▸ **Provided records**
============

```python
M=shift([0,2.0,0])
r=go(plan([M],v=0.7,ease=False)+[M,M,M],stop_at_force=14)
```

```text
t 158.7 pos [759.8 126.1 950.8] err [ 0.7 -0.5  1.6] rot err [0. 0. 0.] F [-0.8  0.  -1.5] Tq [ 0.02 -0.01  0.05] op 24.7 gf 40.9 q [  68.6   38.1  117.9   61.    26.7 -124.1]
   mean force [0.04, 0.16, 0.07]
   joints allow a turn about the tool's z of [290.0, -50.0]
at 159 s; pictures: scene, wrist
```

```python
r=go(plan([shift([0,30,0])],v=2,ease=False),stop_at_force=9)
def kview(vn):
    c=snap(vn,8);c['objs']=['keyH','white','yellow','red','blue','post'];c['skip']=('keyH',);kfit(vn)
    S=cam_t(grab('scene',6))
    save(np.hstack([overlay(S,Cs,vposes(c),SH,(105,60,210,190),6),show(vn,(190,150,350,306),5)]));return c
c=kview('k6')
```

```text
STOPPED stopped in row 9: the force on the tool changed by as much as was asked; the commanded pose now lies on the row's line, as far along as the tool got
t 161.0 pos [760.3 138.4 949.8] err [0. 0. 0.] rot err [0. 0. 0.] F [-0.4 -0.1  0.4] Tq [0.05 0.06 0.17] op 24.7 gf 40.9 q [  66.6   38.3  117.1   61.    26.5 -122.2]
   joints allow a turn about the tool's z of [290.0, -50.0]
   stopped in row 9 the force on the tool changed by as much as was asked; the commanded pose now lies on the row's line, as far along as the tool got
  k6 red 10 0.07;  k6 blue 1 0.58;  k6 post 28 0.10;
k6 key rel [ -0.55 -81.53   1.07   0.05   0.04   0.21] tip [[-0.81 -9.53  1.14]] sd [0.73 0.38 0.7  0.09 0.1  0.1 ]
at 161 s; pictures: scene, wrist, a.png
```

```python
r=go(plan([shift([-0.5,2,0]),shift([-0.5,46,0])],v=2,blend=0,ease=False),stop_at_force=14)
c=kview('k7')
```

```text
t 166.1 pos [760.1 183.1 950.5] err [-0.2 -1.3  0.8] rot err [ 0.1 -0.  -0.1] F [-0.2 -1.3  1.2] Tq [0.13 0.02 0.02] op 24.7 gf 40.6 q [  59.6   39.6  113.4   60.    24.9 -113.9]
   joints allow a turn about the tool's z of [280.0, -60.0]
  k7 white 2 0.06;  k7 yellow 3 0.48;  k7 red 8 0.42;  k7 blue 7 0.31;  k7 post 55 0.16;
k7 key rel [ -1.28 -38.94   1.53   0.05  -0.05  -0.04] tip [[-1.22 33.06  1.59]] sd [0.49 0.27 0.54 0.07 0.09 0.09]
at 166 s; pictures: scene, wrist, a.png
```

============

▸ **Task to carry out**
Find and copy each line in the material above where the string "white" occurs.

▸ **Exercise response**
    c=snap(vn,8);c['objs']=['keyH','white','yellow','red','blue','post'];c['skip']=('keyH',);kfit(vn)
  k7 white 2 0.06;  k7 yellow 3 0.48;  k7 red 8 0.42;  k7 blue 7 0.31;  k7 post 55 0.16;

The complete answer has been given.